Essa chegada de informação em um novo momento pode ser só isso, um acréscimo a um processo que já possuía inúmeras outras faces e que estava tentando alcançar inúmeros outros lugares antes da deficiência tentar ser centrada.
Se pensarmos o processo de centrar a deficiência dessa forma, ele pode se tornar na verdade um apagamento das outras questões.
A não ser que nossas relações sejam com pessoas que passam por situações muito próximas das nossas, podemos cair em uma armadilha ao nos absorvermos nesse tipo de conteúdo.
Podemos passar a desejar um tipo de compreensão que talvez não seja irreal nem inalcançável, mas que leva tempo, paciência e em especial muito carinho.
Particularmente no caso da neurodiversidade e de outras condições neurológicas, a dificuldade de regulação emocional, se for compartilhada, vai causar atritos inevitáveis e possivelmente violentos ou autolesivos.
Você não deve travar uma guerra com as pessoas que você valoriza. Se elas não estão ouvindo e respeitando seus limites e suas necessidades, talvez você esteja tentando cultivar uma relação com pessoas que não têm a mesma intenção com você. Se elas te enxergam apenas como tendo alguma finalidade, não como uma pessoa com intenções próprias e um destino próprio a escolher, você pode travar uma guerra por sua libertação, mas a guerra para que elas te compreendam e respeitem talvez já esteja perdida.
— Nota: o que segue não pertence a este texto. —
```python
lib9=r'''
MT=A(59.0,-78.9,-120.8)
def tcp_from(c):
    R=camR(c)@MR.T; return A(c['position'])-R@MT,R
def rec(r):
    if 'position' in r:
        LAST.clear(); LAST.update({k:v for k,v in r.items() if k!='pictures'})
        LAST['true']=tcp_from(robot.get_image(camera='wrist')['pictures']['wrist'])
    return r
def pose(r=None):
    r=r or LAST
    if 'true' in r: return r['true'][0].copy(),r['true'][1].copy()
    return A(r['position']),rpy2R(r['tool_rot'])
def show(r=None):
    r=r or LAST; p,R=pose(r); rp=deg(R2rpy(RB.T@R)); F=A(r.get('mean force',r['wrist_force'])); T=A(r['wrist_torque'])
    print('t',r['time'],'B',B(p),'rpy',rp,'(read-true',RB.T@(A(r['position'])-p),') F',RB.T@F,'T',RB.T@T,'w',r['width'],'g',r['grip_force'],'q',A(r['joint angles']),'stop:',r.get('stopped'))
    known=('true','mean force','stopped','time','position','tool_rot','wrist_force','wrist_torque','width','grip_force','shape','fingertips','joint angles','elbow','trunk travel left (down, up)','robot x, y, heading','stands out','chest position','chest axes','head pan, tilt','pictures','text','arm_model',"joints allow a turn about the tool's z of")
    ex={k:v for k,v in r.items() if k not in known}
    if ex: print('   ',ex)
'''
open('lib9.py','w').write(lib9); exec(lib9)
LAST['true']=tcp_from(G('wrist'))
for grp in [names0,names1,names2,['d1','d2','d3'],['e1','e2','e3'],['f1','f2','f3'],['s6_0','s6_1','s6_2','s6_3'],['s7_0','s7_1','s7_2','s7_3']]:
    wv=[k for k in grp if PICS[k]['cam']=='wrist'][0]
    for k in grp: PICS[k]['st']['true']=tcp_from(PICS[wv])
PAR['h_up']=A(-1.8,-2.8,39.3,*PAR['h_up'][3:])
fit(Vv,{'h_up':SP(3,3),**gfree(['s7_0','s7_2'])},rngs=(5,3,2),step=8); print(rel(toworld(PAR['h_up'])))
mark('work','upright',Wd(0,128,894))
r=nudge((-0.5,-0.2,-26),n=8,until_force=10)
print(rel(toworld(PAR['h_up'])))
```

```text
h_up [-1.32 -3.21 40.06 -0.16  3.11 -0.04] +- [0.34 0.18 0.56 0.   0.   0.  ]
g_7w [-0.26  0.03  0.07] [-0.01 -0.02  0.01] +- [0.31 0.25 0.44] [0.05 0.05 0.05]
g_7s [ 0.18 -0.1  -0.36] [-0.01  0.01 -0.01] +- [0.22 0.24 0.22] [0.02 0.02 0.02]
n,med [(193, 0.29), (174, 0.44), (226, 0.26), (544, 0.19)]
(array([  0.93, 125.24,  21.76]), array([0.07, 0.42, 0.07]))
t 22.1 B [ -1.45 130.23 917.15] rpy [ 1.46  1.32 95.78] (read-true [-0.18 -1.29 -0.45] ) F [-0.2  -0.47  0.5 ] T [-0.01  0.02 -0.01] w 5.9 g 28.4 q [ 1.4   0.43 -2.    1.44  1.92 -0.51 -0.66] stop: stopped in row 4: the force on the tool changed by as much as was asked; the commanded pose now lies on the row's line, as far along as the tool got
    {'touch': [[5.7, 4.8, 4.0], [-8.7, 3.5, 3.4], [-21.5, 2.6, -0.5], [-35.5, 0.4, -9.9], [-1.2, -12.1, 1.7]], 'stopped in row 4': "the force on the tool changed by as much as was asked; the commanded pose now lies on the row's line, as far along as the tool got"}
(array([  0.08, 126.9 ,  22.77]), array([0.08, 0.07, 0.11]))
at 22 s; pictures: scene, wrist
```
Isso não deve trazer desalento, mas força. Você não precisa lutar uma batalha para te aceitarem. A batalha é para ter a sua autonomia, e se você já a possui e agora busca construir um espaço de cuidado, será difícil fazer isso através de um enfrentamento constante, desmedido. Ter uma relação saudável é um processo baseado no afeto e na comunicação, e sem nenhum ponto final onde atingimos a perfeição e segurança permanentes.
Nós tendemos a criar uma grande expectativa ao imaginarmos como nossa relação seria se fossem incorporadas algumas dessas informações.
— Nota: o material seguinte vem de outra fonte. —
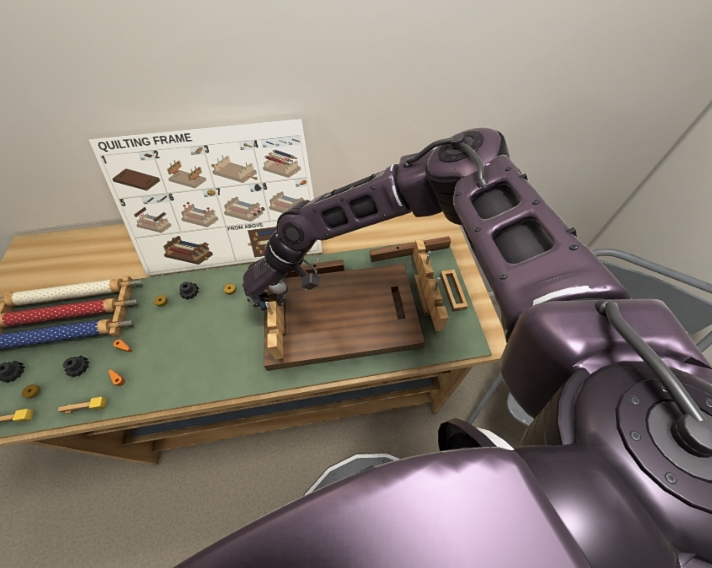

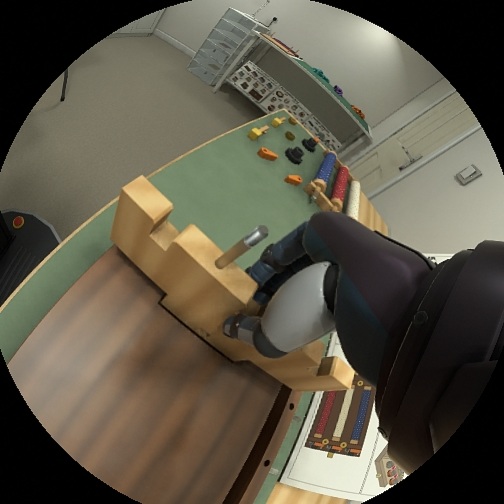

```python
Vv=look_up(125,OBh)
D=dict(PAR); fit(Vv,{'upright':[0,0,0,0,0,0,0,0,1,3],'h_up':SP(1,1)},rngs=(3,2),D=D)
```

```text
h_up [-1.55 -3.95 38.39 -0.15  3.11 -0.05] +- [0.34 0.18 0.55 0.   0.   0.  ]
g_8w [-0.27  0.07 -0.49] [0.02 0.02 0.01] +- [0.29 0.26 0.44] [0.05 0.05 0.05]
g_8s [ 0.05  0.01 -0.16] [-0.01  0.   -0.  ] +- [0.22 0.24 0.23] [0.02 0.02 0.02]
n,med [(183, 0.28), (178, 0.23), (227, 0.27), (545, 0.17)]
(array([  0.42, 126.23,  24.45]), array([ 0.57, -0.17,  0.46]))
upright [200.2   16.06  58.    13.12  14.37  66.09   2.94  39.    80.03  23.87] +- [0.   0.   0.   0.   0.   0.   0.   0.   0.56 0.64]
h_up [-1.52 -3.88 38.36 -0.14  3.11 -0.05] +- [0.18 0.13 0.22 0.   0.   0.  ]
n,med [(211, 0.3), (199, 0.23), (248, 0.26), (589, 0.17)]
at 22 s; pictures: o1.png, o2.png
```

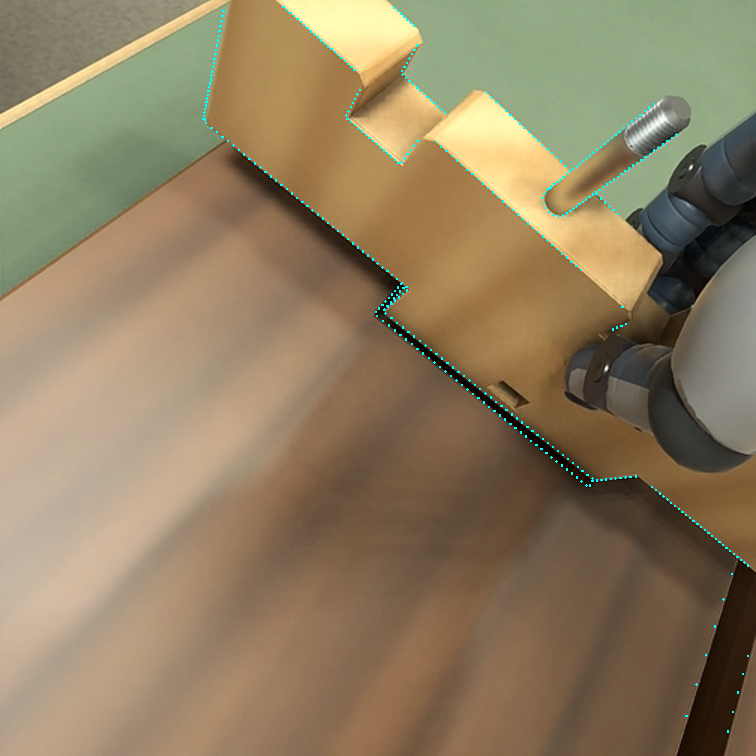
Mas ao tentar incorporá-las, porque fazemos isso sem o contexto linguístico, entonação, a emoção própria da nossa vontade de construir uma forma de afeto que nos contemple, nossa comunicação pode ser interpretada como uma cobrança, uma problematização da outra pessoa, ou até mesmo como uma repreensão.
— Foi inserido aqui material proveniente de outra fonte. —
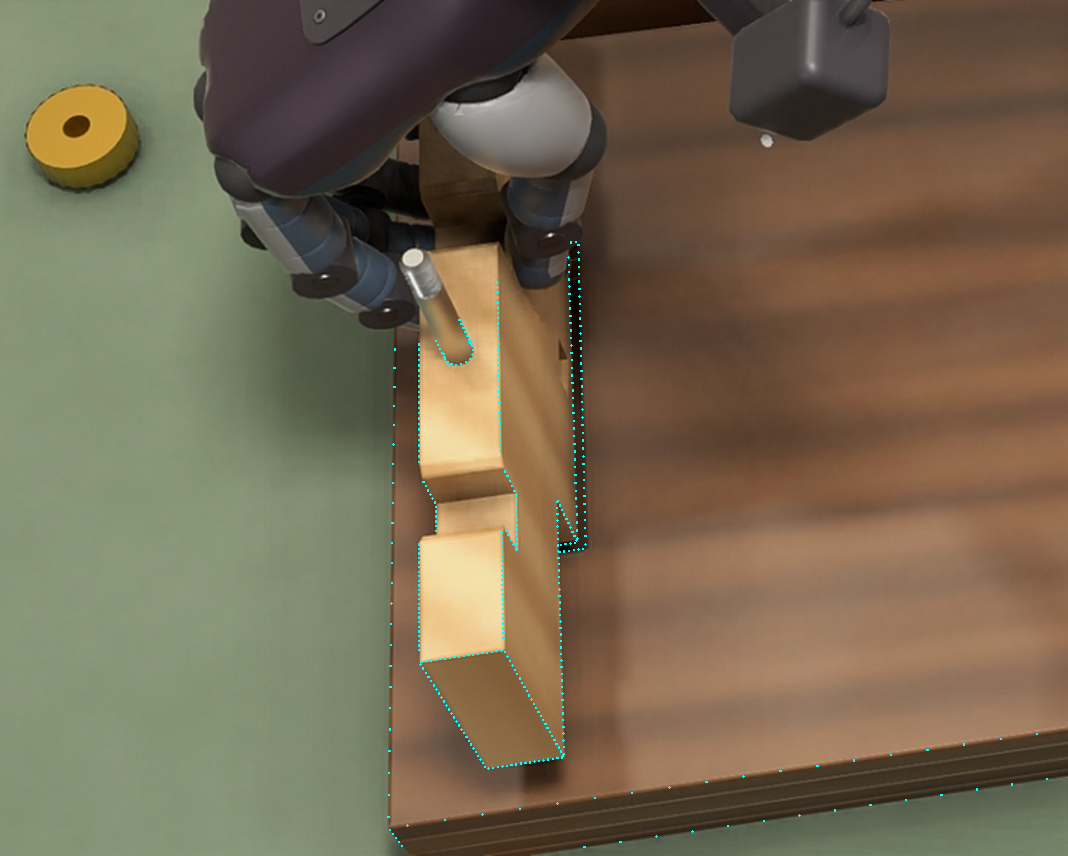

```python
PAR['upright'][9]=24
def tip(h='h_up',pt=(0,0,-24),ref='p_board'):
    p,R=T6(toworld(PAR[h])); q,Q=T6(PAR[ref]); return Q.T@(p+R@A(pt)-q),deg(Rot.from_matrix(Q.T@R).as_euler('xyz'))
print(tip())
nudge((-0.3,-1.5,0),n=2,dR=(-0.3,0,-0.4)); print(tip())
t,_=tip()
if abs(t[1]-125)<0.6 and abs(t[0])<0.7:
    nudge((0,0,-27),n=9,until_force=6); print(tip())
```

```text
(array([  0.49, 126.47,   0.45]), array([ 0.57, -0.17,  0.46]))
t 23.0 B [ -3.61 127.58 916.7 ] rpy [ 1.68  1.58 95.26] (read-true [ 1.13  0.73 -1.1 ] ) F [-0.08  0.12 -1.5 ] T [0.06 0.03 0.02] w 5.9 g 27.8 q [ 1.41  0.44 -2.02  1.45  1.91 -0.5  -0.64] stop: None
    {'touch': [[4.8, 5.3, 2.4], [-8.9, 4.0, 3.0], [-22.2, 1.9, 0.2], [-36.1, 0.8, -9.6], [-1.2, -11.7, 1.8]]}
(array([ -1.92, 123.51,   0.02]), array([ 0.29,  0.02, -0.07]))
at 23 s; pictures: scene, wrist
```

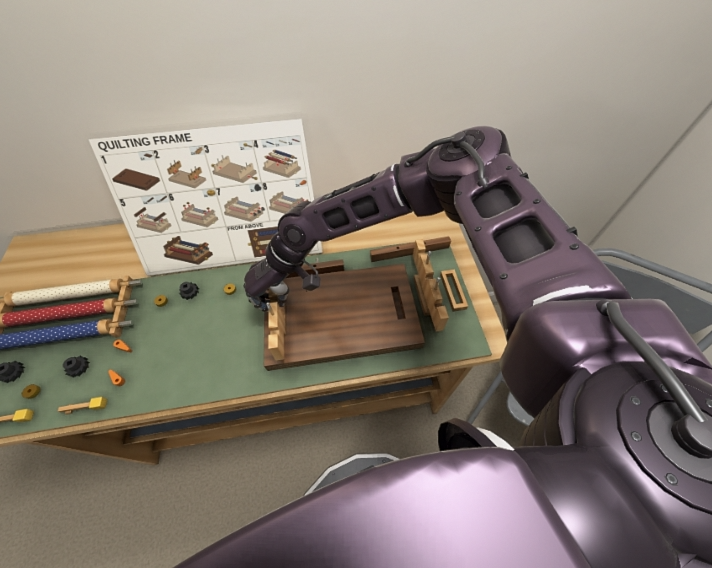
É muito comum que nossa seriedade seja vista como raiva, isto é, como se o que estamos dizendo seja imperativo. Mas nós falamos dessa forma porque toda a energia está indo para falar, e nada se dispersa no processo de regular as expressões faciais, não-verbais, na passagem da emoção que iria de fato transmitir qual é a nossa intenção, construir uma forma de afeto menos dolorosa.
Isso pode criar um muro entre duas pessoas que se gostam, e a pessoa autista pode se frustrar cada vez mais até desistir e retornar ao processo de mascaramento onde provavelmente estava antes de tentar construir essa outra forma.
Mascaramento é quando uma pessoa autista se relaciona de forma neurotípica e apenas se ajusta, emula seu comportamento a partir de um entendimento racional de como agir para agradar a todas as pessoas independente das suas próprias necessidades e opiniões.
Isso também é um muro, mas um que as pessoas neurotípicas não apenas valorizam mas no qual tentam treinar pessoas autistas achando que as estão curando. Mas para a pessoa autista esse processo pode causar um enorme desgaste, dúvidas sobre sua própria forma de ser e pode ser simplesmente insustentável a longo prazo.
A expectativa que ela havia criado era de não precisar mais do mascaramento, mas ela volta a ele, respondendo perguntas sempre de forma positiva e preenchendo silêncios com linguagem formularizada ou que replica o comportamento que está observando ao redor.
Isso pode ser facilmente percebido pela pessoa neurotípica mais atenta (embora possa ser interpretado como desonestidade ou manipulação, e não como um sinal de neurodivergência), mas também passar totalmente despercebido.
No fundo, ela terá de reprimir uma sensação de que não é querida da forma como realmente é.